Tube Trotter

Record your London Underground station visits, because why not?

I spend quite a bit of my time living and working in London and traveling on the underground and for whatever reason I have ended up quite liking the tube network especially the different underground stations and history behind them, it might have something to do with being obsessed with the DLR (another part of the TfL network) as a child.

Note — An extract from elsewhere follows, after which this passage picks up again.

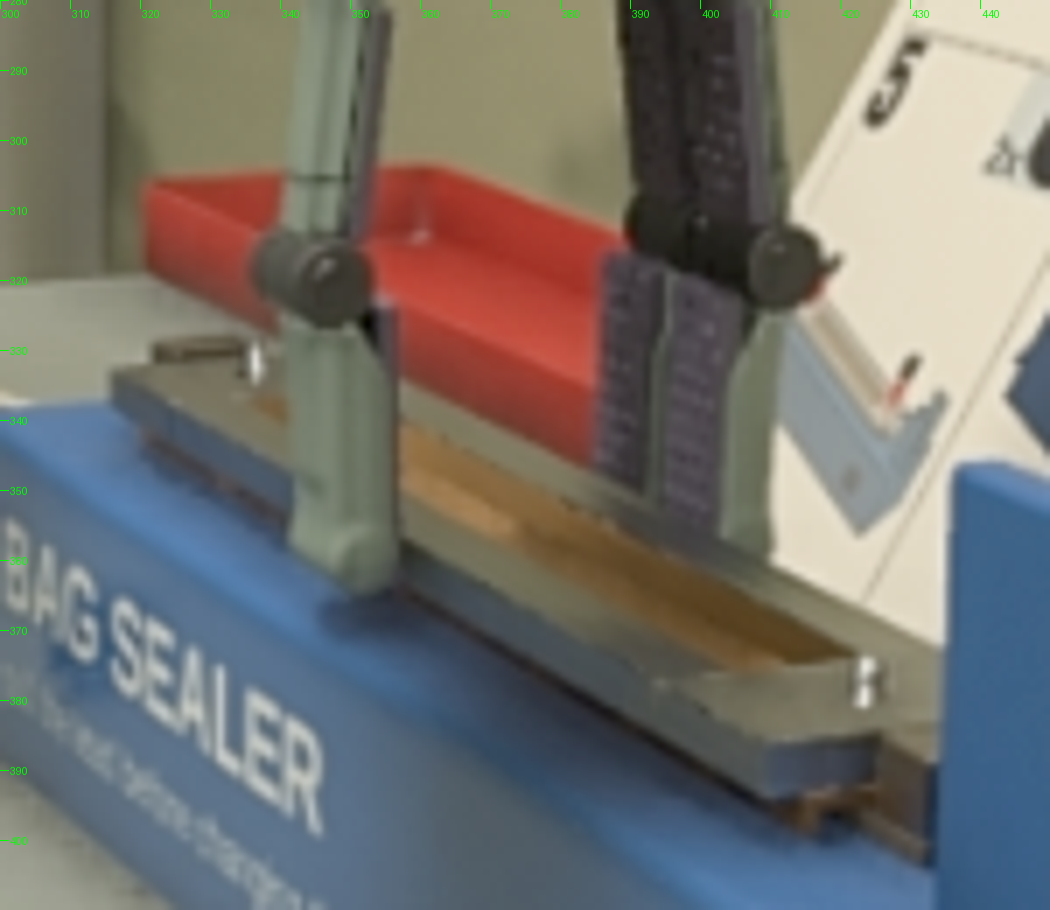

For better or worse this liking has rubbed off on my girlfriend Rosa and last year we came up with the idea of an app called Tube Trotter to record which stations you have visited. It's quite possible she is just humoring me but I am rather happy pretending she likes them as well.

Getting started

The app is incredibly simple, at its heart it's a todo list that allows you to check off each station. The first version of Tube Trotter was built in AngularJS, it was almost fully functional but I ended up getting stuck when I tried to programmatically generate tube maps for each of the lines.

Finishing it

Fast forward to the present day and over the Christmas break I decided to revisit the project. I have started to dislike angular especially the old v1 it was built in so I decided to use the project as an excuse to use Vue.js again. I have worked with Vue for my home automation project but it has been a while, thankfully it's a really easy framework to get going with. The backend is Laravel so it was nice to use Laravel and the bundled Vue front end in as close to an out the box way as you can get.

Offline

I ended up with a functional version finished within a day but it's taken a few weeks to refine and finish the project, especially the offline support. Offline is something I have experimented with before but I have always finished with the conclusion that service workers were nowhere near ready to use, thankfully I found where I had been going wrong and have ended up with a very usable system.

The web app is designed to be used without logging in, with your station data being kept in local storage, if you do choose to login this then gets synced to the server. Taking this approach makes managing offline a lot easier as the app works without a server connection meaning all you need to do is cache the assets to make it work offline.

Dealing with the online/offline/crap connection that comes with using the london underground WiFi has been tricky but because it doesn't need an active connection the biggest problem is knowing when to sync to the server and which data to overwrite, the servers or the clients.

There are a handful of things left to look at with this project (station info, maps, gamification, etc...) but the current version fulfills the initial aims of the project, being able to simply and easily record which underground stations you have visited.